Besides, you get the creeping, spiteful suspicion that being at home seems far more like a pleasant lark when you have an enormous house, garden and swimming pool than when you don’t. You get the creeping, spiteful feeling that all these celebs are short of is attention. The more you think about it, the more you wish they had set up a GoFundMe, turned off their cameras and shut the hell up.
In truth, there is something a little childish and hypocritical about my contempt for celebrities. My apartment is palatial compared to the homes that many people in poor countries have had to shelter in. Perhaps I should think a bit less about how privileged the stars have been and a little more about how privileged I am.
My friend Madeleine Kearns writes about celebrities’ awful habit of issuing ignorant opinions with a grand authoritativeness that obscures their total lack of qualifications. Vexing, to be sure, but what are my qualifications? I have no more credentials than Sean Penn or Bono. All I can say in my defense, perhaps, is that I make no bones about being in the ignorant opinions business, while their proclamations piggyback on their success in other realms of life. (I believe I am right about most things, of course, and that they are wrong, but this is at least partly a question of taste.)
Yet in a weird way, hating celebrities is what unites us for a moment.

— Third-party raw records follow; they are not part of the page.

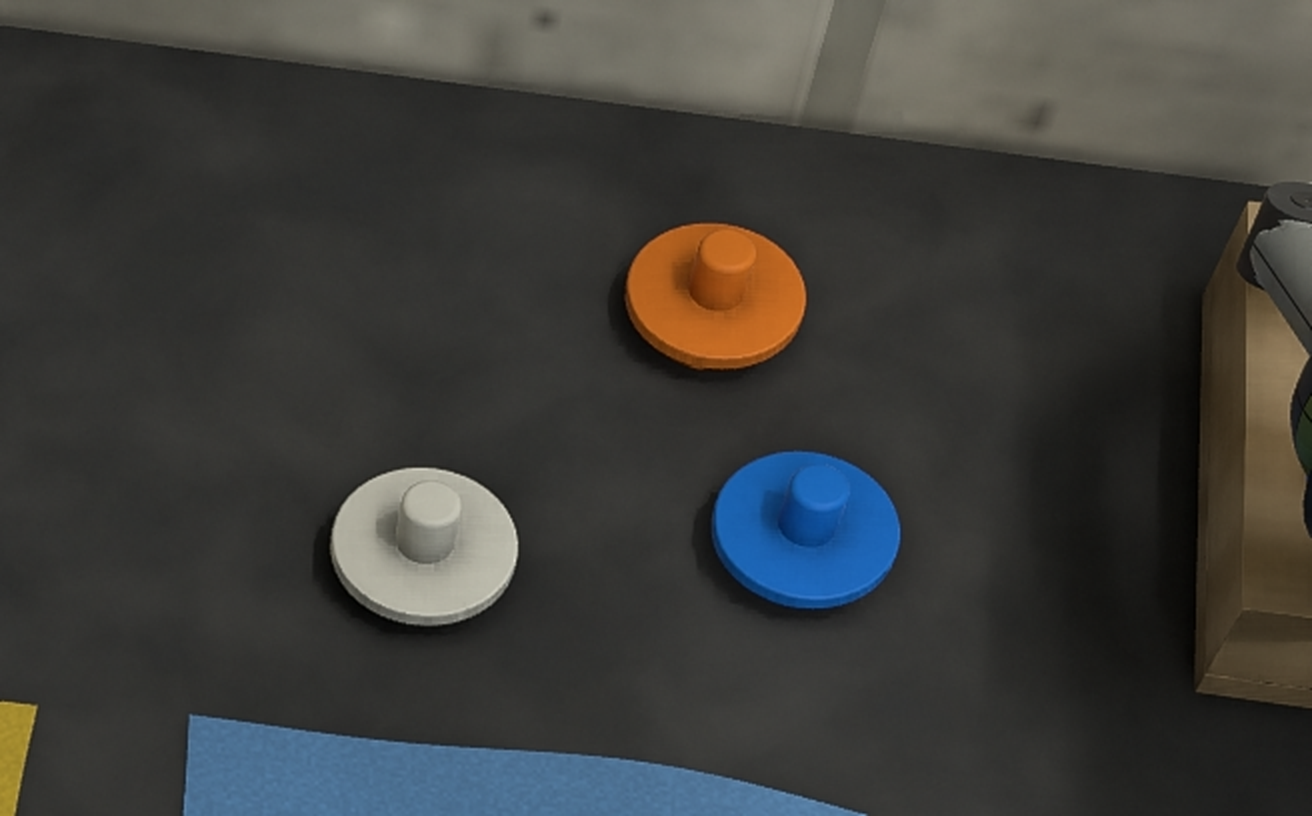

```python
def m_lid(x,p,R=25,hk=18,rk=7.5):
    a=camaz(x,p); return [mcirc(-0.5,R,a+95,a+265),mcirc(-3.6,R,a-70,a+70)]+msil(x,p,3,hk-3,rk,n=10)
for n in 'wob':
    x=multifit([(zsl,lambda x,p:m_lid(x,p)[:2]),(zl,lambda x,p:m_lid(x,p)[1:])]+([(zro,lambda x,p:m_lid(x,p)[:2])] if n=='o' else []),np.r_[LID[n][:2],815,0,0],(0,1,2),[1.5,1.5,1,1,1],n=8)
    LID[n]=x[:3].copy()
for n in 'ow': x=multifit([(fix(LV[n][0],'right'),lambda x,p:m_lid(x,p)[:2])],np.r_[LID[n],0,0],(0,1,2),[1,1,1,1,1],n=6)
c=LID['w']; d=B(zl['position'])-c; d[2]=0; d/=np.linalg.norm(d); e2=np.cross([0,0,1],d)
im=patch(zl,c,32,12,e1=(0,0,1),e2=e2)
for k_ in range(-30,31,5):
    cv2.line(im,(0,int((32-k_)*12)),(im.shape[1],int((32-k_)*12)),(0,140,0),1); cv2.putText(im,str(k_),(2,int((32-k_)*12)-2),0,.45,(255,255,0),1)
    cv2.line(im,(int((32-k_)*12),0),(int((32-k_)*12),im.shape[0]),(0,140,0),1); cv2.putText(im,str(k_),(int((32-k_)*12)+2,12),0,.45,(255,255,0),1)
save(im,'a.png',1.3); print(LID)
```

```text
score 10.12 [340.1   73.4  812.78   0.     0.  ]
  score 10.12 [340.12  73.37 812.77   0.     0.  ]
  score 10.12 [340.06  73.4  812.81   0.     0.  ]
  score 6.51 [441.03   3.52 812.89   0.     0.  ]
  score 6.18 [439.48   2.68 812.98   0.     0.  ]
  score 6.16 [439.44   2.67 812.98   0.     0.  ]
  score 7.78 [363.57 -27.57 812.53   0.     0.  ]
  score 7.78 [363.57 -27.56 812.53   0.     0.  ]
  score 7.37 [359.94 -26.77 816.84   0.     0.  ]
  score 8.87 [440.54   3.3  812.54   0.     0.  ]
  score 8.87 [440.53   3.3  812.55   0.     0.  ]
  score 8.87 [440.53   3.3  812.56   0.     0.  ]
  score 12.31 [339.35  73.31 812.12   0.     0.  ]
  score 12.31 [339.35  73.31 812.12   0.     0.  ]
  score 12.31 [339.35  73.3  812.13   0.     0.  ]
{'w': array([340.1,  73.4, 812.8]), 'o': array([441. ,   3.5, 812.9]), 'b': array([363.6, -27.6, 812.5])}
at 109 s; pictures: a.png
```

When this concert was announced, everyone on Twitter was scoffing. ‘I’d rather get the virus than watch this,’ said the anti-war leftist Spectator writer Michael Tracey. ‘HAVENT WE SUFFERED ENOUGH,’ said Emily Zanotti of the liberal conservative outlet the Daily Wire. ‘This is like pouring a Coke a Pepsi and a Shasta into one glass,’ said the laconic novelist Walter Kirn. (OK, I don’t know what this one means. Is it bad? I kind of assume so.) Political, class and national boundaries were crossed as thousands of different people set aside their personal differences to come up with the most creative insults possible.

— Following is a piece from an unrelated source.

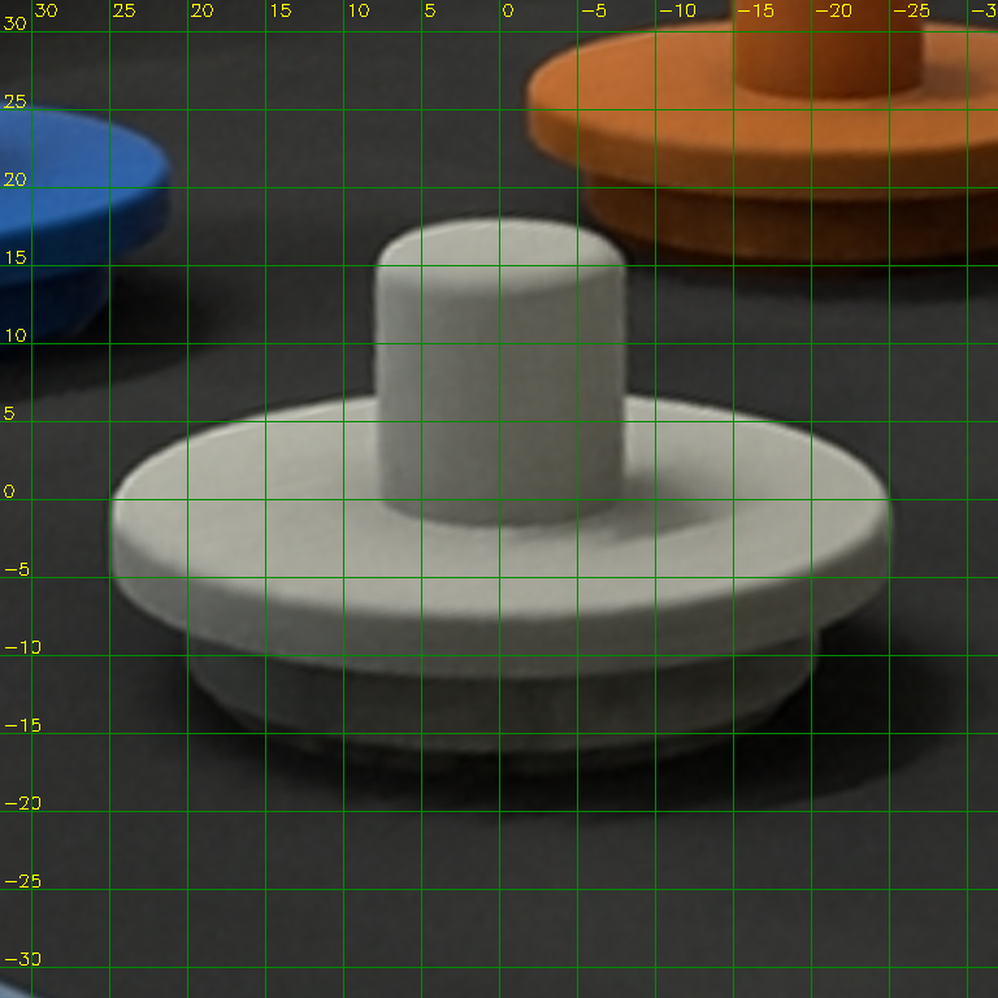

What these poor celebs combine is a fantastic level of material wealth with a fantastic dearth of self-awareness; stupefying levels of mushy self-righteousness with a stupefying absence of irony and wit. Does it matter? No, not really. Poor old Jimmy Fallon and Gal Gadot were not the ones who hushed up the initial research into coronavirus, or who downplayed its dangers, advised against wearing masks and neglected to stockpile resources. None of them are even vaguely to blame — unless Billie Eilish secretly invested in bushmeat. But it feels so good to insult them. It feels so cathartic. For a moment we can focus all of our hostile energies onto someone else, someone whose social status is so far above our own that we can do so without feeling bad about it.
If that is how celebs can bring a wounded people together again then perhaps they are heroes after all.